- The Washington Times - Wednesday, December 1, 2021

The emergence of the omicron strain of COVID-19 is raising new questions about the still undetermined origin of the coronavirus outbreak and whether it leaked from a Chinese research laboratory in Wuhan in 2019.

Dr. Anthony Fauci, the chief Biden administration pandemic response official, said the virus mutations in the omicron variant indicate an unusual, rapid evolution. The mutations are “very different” from earlier virus offshoots, although some of the mutations can be found in the delta variant and are linked to increased transmissibility and immune evasion, he said.

“There’s a very unusual constellation of changes across the SARS-CoV-2 genome, with greater than 30 of them in the important spike protein which is the business end of the virus, particularly in its receptor-binding domain where there are about 10 mutations there,” Dr.

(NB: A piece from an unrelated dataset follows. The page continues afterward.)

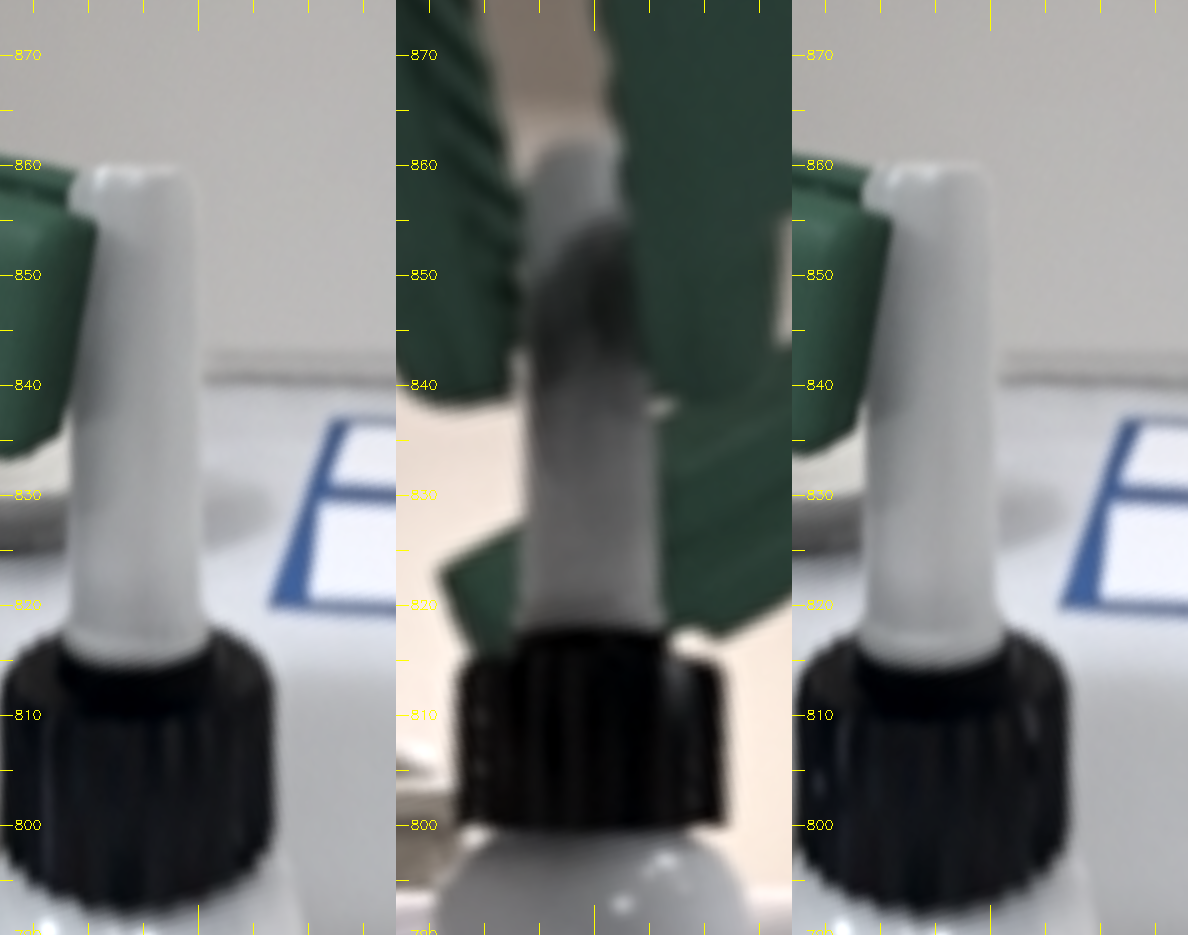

Fauci told reporters on Tuesday.



SARS-CoV-2 is the formal name of the virus that causes COVID-19.

The large number of mutations is raising new concerns about whether the virus was laboratory-derived or spread naturally from infected animals.

According to a former military medical doctor, there are significant mutations close to what is called the “furin cleavage site,” the area that can increase the virulence of the virus, that are sparking new concerns among public health officials.

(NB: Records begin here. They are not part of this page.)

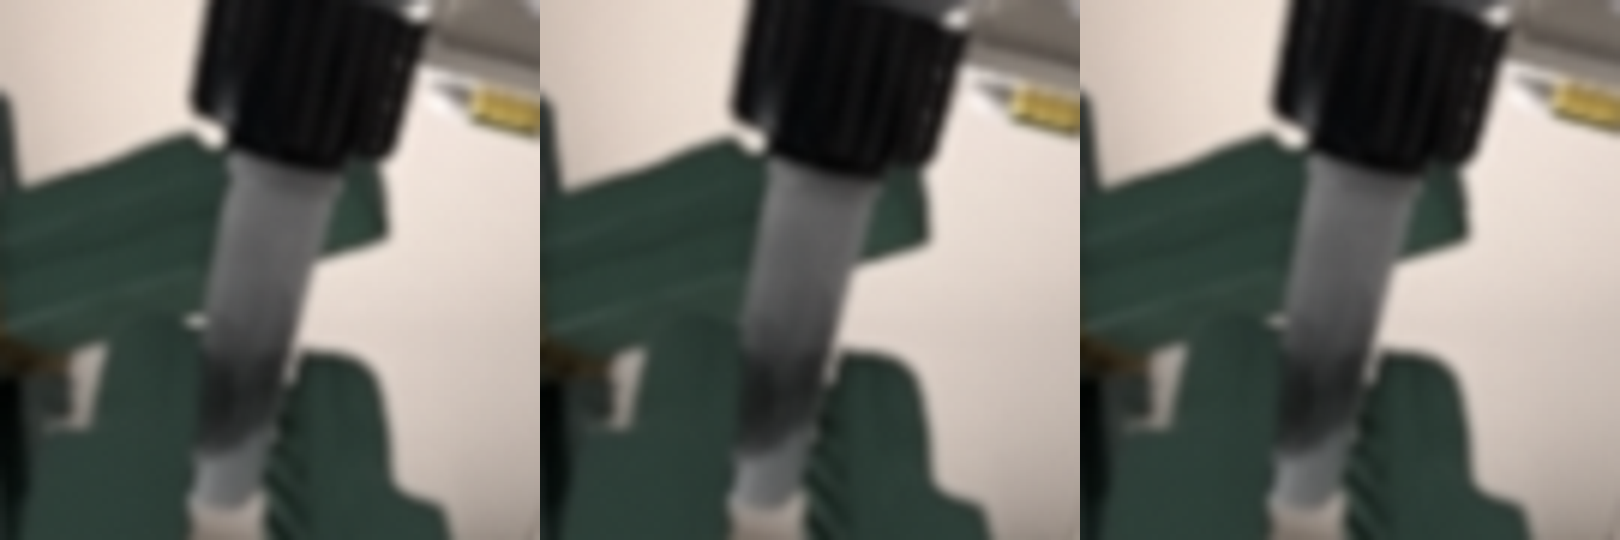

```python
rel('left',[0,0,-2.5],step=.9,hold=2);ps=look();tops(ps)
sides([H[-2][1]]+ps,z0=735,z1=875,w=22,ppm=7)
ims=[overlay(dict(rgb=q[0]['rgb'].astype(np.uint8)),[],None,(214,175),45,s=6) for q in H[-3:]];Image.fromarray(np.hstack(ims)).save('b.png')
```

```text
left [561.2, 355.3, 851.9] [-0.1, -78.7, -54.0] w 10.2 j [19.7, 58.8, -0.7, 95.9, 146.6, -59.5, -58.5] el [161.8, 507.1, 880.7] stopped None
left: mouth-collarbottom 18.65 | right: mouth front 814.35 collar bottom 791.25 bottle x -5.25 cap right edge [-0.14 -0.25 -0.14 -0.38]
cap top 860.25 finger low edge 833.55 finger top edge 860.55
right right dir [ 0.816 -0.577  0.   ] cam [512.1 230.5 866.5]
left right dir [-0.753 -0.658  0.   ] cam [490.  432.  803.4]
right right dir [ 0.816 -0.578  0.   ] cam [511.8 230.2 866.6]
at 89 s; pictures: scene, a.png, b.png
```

An article from August in the journal Lancet Microbe states: “The presence of a furin cleavage motif at the SARS-CoV-2 S1–S2 interface is therefore highly unusual, leading to the smoking-gun hypothesis of manipulation that has recently gained considerable attention as a possible origin” of COVID-19.

Viruses, according to medical experts, tend to evolve from existing viruses that are already circulating, such as the delta variant, not from the first virus strain that emerged in China. Beijing has thwarted efforts by U.S. and international investigators to obtain details of the original strain.

However, the omicron variant appears to have derived directly from the original SARS-CoV-2 virus, one that has not been observed in the wild in months.

The online outlet Science: The Wire stated in a post on Monday that “the omicron variant has virologists in particular worried because it seems to be very different from the ‘original’ strain of the virus — the strain that the current COVID-19 vaccines were designed to fight.”

The report said omicron has 50 mutations in all and 32 are linked to the spike protein that allows it to gain entry into host cells. The spike protein is the target of most current vaccines.

This has raised worries that the strain will have an extraordinary ability to infect humans, although reports so far say that most cases of the omicron strain of COVID-19 have been mild.

“Omicron’s genetic profile has raised legitimate concerns – but at the same time there is a marked shortage of real-world data to make sure. As a result, nobody has the complete picture of what the omicron variant is and isn’t capable of. We don’t know the magnitude of the threat posed by omicron,” the Science post said.

The unusual evolution of omicron and the timing of its emergence — just as the world is coming to grips with the delta variant — should fuel new investigations of whether the virus was manufactured in China’s Wuhan Institute of Virology. U.S. intelligence agencies remain divided over whether the virus originated in a laboratory or emerged naturally from an infected animal carrier such as a bat or a pangolin.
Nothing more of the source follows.